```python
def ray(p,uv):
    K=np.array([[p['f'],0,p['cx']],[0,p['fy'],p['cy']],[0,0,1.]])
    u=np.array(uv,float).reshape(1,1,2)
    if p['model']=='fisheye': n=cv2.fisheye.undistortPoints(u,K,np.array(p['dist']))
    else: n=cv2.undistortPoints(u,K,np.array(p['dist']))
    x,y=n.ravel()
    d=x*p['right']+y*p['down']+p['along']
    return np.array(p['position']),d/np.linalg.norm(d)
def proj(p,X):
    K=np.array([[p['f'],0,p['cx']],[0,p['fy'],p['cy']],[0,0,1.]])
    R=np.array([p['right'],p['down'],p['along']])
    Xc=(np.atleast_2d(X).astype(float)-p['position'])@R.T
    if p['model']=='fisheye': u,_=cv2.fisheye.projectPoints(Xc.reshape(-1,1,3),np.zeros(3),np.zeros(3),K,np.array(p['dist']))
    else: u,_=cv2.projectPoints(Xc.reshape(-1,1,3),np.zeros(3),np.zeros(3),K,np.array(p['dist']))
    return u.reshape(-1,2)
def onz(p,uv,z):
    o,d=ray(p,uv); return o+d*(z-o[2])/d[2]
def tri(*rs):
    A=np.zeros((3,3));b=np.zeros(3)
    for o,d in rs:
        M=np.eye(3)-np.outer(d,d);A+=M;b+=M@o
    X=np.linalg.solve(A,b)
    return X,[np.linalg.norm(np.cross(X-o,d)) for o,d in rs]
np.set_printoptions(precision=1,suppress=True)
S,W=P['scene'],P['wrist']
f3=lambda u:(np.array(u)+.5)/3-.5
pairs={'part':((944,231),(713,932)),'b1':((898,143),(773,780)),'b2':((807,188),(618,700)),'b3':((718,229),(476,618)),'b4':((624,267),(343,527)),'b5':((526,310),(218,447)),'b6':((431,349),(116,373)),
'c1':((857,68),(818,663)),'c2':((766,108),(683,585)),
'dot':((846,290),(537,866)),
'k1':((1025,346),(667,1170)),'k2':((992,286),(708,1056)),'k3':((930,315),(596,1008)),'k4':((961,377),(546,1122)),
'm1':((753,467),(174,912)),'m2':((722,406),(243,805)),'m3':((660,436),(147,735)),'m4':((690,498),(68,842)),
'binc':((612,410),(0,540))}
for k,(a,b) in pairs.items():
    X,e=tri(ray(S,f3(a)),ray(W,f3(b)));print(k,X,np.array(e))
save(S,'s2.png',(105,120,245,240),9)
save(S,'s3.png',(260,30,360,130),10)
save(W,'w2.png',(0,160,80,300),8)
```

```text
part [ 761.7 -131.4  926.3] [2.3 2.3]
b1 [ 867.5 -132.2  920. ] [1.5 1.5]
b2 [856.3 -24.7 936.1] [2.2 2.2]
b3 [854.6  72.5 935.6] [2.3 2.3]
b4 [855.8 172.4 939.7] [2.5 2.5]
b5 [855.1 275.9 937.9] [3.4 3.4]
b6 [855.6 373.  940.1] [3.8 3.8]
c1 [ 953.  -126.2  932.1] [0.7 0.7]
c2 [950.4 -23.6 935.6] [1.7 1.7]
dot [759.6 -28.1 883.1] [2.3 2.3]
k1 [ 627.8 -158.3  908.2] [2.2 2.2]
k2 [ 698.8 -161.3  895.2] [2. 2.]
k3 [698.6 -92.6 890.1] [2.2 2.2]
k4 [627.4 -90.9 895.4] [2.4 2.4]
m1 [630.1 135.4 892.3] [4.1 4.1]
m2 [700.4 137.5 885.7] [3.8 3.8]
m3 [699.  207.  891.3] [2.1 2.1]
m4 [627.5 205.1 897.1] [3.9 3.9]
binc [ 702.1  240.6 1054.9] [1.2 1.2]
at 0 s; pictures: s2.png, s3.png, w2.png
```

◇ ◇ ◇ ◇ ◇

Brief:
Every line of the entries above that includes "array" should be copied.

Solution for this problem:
    K=np.array([[p['f'],0,p['cx']],[0,p['fy'],p['cy']],[0,0,1.]])
    u=np.array(uv,float).reshape(1,1,2)
    if p['model']=='fisheye': n=cv2.fisheye.undistortPoints(u,K,np.array(p['dist']))
    else: n=cv2.undistortPoints(u,K,np.array(p['dist']))
    return np.array(p['position']),d/np.linalg.norm(d)
    K=np.array([[p['f'],0,p['cx']],[0,p['fy'],p['cy']],[0,0,1.]])
    R=np.array([p['right'],p['down'],p['along']])
    if p['model']=='fisheye': u,_=cv2.fisheye.projectPoints(Xc.reshape(-1,1,3),np.zeros(3),np.zeros(3),K,np.array(p['dist']))
    else: u,_=cv2.projectPoints(Xc.reshape(-1,1,3),np.zeros(3),np.zeros(3),K,np.array(p['dist']))
f3=lambda u:(np.array(u)+.5)/3-.5
    X,e=tri(ray(S,f3(a)),ray(W,f3(b)));print(k,X,np.array(e))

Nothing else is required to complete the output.